BeGentleCrab · 10/03/2024 14:33

That's MN Mothers day for you!

My faves are the "I told him I wasn't that fussed so just a card and flowers would be nice and he's bought me a card and flowers and I'm so upset" ones. Because he should have known OP didn't want this card or these flowers.

😂

SmileyClare · 10/03/2024 14:35

All I can think is that you’re new to mumsnet? 😩

When you’re feeling emotionally fragile and sensitive, one guaranteed way to make yourself feel a million times worse is to post in AIBU on Mother’s Day

Its akin putting yourself in stocks and asking bypassers to throw rotten tomatoes at you Im afraid.

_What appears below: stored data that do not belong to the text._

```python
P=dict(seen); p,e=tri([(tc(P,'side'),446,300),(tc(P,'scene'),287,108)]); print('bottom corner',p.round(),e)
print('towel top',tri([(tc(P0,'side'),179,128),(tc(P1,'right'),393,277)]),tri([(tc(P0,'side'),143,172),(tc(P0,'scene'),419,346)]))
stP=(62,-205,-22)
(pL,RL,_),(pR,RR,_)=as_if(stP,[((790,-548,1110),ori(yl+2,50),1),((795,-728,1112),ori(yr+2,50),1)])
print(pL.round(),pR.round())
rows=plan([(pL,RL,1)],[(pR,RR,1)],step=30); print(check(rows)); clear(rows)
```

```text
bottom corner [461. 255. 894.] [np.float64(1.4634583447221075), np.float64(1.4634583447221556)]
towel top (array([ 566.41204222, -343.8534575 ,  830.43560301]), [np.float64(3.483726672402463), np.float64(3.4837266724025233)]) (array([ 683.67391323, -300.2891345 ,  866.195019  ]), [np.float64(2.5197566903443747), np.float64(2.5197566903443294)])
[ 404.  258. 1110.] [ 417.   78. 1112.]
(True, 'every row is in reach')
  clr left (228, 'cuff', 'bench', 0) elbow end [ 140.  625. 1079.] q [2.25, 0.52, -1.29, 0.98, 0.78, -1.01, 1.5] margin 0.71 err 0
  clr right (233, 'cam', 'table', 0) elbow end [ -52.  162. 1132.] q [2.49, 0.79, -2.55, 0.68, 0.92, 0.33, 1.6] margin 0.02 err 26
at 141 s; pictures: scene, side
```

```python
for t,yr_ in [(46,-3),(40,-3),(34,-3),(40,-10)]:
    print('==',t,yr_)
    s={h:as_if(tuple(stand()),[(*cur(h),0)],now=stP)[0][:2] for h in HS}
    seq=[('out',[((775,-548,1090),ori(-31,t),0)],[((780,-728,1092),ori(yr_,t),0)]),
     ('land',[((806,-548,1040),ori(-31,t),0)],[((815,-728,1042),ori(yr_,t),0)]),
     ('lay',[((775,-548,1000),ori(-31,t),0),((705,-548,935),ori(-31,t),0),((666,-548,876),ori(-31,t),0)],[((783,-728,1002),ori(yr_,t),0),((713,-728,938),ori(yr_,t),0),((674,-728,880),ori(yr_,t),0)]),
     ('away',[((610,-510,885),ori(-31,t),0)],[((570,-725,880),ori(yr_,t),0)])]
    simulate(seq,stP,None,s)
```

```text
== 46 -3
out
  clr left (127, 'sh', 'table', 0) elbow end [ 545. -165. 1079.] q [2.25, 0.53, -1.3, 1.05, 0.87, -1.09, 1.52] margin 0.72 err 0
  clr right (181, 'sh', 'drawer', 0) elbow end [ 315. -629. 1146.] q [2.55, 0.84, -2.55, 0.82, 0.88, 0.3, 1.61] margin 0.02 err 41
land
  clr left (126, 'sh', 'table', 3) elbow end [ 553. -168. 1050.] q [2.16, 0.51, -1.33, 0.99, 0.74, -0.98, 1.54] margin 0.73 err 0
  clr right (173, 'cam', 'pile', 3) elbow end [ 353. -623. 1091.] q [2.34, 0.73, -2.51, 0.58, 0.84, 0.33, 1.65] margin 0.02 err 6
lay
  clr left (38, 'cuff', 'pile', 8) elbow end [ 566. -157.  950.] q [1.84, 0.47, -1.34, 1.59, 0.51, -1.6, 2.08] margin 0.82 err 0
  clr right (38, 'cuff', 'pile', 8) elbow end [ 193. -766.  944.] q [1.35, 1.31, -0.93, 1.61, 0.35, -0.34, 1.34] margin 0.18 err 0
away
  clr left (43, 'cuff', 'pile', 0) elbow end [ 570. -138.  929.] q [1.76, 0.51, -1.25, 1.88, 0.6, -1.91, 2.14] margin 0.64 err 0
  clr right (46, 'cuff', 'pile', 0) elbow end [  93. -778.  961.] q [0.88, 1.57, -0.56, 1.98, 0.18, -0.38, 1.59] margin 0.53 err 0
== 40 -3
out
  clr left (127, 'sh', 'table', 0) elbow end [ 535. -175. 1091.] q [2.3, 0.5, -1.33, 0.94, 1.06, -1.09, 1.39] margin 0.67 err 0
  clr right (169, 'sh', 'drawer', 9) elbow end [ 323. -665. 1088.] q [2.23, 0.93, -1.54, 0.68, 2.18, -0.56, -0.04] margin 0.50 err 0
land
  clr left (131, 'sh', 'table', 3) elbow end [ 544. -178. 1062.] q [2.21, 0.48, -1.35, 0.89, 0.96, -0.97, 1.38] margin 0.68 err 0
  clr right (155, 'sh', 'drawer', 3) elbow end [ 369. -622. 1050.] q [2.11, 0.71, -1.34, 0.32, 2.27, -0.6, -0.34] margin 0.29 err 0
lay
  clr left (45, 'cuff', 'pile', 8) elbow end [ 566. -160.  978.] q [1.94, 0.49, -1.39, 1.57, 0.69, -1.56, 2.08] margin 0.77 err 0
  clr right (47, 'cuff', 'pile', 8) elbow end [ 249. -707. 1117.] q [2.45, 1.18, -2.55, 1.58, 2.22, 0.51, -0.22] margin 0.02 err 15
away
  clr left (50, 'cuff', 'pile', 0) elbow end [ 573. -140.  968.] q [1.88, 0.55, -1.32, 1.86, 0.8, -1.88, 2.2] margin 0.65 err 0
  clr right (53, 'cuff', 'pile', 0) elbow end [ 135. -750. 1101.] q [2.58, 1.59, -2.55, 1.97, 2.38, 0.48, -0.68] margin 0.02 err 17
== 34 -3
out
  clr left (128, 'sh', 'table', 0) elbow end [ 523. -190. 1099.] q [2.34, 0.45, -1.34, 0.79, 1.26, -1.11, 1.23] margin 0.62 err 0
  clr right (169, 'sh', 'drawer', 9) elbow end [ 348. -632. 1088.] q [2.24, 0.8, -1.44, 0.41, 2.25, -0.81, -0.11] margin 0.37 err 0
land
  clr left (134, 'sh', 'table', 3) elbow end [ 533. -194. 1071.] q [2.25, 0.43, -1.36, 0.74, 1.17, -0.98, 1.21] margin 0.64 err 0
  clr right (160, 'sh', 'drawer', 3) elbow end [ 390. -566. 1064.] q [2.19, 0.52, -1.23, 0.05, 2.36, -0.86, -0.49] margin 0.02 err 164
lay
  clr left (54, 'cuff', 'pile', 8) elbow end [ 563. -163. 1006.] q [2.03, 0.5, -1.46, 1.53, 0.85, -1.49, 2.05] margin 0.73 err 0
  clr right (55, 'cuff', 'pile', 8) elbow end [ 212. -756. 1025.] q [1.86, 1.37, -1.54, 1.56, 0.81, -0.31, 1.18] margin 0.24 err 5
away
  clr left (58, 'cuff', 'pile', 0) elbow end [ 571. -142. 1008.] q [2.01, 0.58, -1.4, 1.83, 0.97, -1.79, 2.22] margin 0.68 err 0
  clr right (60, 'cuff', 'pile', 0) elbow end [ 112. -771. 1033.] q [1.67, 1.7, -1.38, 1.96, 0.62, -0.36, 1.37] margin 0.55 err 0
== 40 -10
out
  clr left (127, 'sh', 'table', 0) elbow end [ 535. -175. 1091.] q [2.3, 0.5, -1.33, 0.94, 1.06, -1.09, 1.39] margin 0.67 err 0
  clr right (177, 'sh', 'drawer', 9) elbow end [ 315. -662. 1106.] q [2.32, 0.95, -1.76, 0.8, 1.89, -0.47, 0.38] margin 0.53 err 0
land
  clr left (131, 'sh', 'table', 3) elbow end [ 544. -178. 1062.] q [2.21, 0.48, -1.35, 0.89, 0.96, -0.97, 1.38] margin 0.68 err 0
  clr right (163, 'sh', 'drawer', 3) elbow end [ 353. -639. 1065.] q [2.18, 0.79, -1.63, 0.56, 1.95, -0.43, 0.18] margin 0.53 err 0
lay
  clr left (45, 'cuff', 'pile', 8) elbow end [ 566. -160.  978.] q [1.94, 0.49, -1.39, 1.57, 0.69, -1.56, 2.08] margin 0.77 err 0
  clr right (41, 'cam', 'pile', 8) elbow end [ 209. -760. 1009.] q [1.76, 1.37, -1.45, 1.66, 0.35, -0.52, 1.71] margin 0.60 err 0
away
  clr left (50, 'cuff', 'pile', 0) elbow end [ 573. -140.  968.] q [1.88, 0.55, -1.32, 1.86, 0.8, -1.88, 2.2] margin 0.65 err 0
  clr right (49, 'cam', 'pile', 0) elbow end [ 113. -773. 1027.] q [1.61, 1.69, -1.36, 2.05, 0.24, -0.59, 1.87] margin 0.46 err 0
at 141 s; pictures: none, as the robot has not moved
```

Parky04 · 10/03/2024 14:35

Strawberry06 · 10/03/2024 14:09

I fully accept the thought was there and I am not trying to deny I'm not being unreasonable cause I do feel very shitty about how I've reacted.

There's no effort gone into designing the card and even he said he hates sites like moonpig and funky pigeon etc. I just can't understand why he'd deviate from what he does usually. Honestly he writes the most lovely long personal messages in all of my cards and suddenly for first Mother's Day (such a special day!) he hasn't!

I can't help the way it's upset me.

Then LTB. Go and find your perfect man!

Inkyblue123 · 10/03/2024 14:35

You are hugely ungrateful . And quite spoilt.